Los medios para prestar asistencia a las víctimas eran «en general, muy escasos», asegura Raúl. «Faltaban fármacos para anestesiar, gasas, compresas y antibióticos. Lográbamos dormir a los pacientes, pero se despertaban de la cirugía con muchísimo dolor», describe el cooperante. «Lo que más escaseaba, sobre todo, eran manos. Todos los días era como si allí se produjera un 11-M. Llegaban cuarenta, sesenta, setenta, doscientos heridos de golpe. En esas circunstancias no hay ningún hospital, ni siquiera occidental, que pueda. Faltaban manos», reitera.

«Se está cometiendo un genocidio y las sociedades tienen que hablar de lo que está pasando. Hace falta que los colegios médicos profesionales hagan declaraciones oficiales y corten lazos con Israel»

Los bombardeos en el barrio del hospital «eran constantes, treinta o cuarenta al día en los alrededores. Oíamos las explosiones y recogíamos a los heridos», completa.
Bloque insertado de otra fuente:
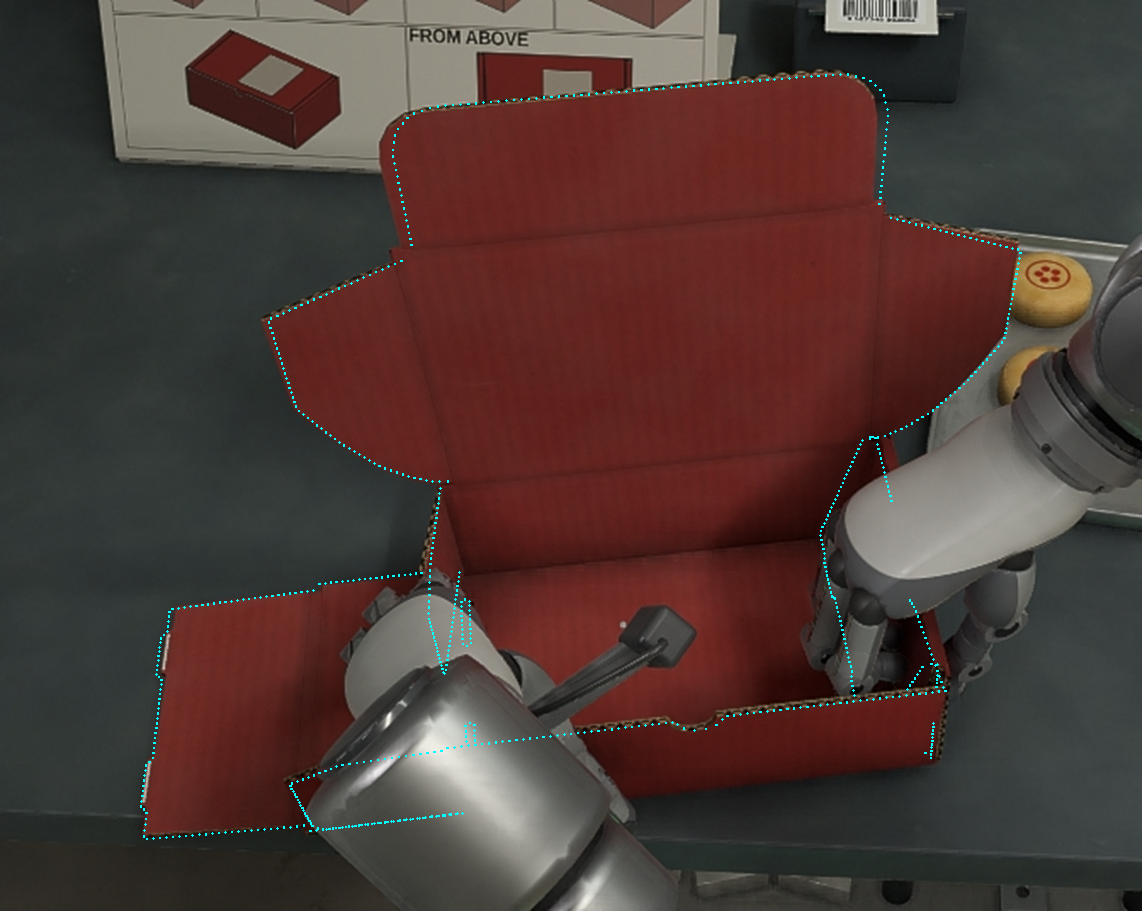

Una experiencia tan dura ha dejado una huella emocional. «Vives con ella, no es algo que se pueda gestionar. Recibes ayuda, vas al psiquiatra y al psicólogo, pero es algo que llevas en silencio, siendo consciente de que has visto, diariamente, niños asesinados. Eso no se puede sobrellevar», señala.

El Colegio de Médicos de Ourense, organizador de la charla de Raúl, muestra su «profundo agradecimiento, como miembros de la profesión, por su trabajo en la asistencia sanitaria a la población palestina, defendiendo la salud como un derecho humano fundamental y asumiendo el alto riesgo personal». La institución subraya que «los ataques a los dispositivos sanitarios son un crimen que debe ser condenado por la comunidad internacional y sus instancias judiciales». Incertis considera que este tipo de jornadas son clave para la concienciación: «Se está cometiendo un genocidio y las sociedades tienen que hablar de lo que está pasando. Hace falta que los colegios médicos profesionales hagan declaraciones oficiales y corten lazos con Israel», subraya.